Ionic disassociation

At the University of Uppsala, he was dissatisfied with the chief instructor of physics and the only faculty member who could have supervised him in chemistry, Per Teodor Cleve, so he left to study at the Physical Institute of the Swedish Academy of Sciences in Stockholm under the physicist Erik Edlund in 1881.{{cn|date=August 2017}}

His work focused on the conductivities of electrolytes. In 1884, based on this work, he submitted a 150-page dissertation on electrolytic conductivity to Uppsala for the doctorate. It did not impress the professors, among whom was Cleve, and he received a fourth-class degree, but upon his defense it was reclassified as third-class. Later, extensions of this very work would earn him the 1903 Nobel Prize in Chemistry.[5]

Arrhenius put forth 56 theses in his 1884 dissertation, most of which would still be accepted today unchanged or with minor modifications. The most important idea in the dissertation was his explanation of the fact that solid crystalline salts disassociate into paired charged particles when dissolved, for which he would win the 1903 Nobel Prize in Chemistry.
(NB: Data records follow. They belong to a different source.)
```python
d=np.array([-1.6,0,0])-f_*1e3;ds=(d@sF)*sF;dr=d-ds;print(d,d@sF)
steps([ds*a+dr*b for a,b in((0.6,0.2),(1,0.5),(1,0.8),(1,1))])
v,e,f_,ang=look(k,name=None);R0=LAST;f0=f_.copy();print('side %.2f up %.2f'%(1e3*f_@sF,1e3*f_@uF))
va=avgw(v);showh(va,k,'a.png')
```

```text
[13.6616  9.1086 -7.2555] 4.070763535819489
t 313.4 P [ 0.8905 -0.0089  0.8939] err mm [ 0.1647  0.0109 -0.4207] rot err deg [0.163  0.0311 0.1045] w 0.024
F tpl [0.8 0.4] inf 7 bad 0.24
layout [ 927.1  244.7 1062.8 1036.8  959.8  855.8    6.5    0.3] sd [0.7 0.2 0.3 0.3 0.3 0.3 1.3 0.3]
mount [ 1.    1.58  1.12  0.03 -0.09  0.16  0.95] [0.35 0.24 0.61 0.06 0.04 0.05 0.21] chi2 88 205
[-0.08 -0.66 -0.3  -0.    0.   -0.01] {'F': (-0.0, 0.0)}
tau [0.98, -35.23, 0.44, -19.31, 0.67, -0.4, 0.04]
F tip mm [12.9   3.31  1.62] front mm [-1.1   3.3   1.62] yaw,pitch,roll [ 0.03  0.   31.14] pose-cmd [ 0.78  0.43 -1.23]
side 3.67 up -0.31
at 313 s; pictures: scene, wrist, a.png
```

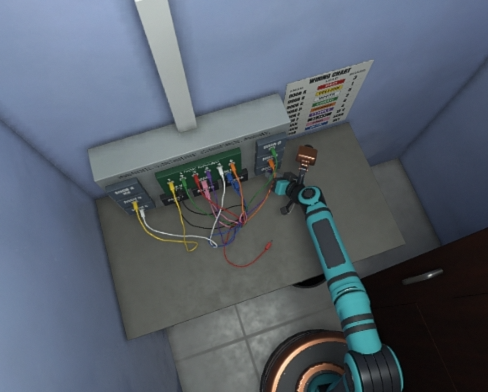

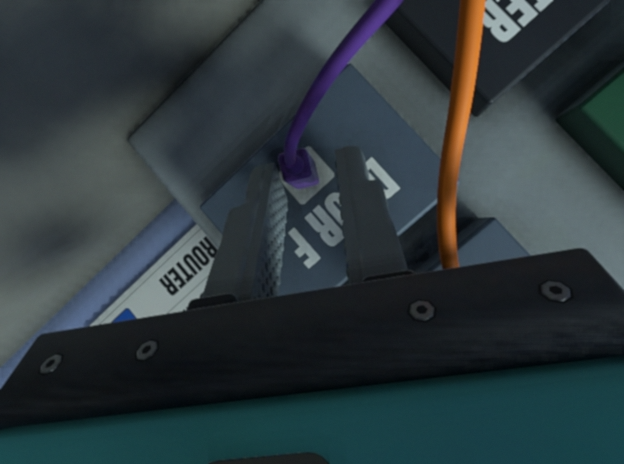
Arrhenius's explanation was that in forming a solution, the salt disassociates into charged particles, to which Michael Faraday had given the name ions many years earlier. Faraday's belief had been that ions were produced in the process of electrolysis, that is, an external direct current source of electricity was necessary to form ions. Arrhenius proposed that, even in the absence of an electric current, aqueous solutions of salts contained ions.

He thus proposed that chemical reactions in solution were reactions between ions.[6][7][8]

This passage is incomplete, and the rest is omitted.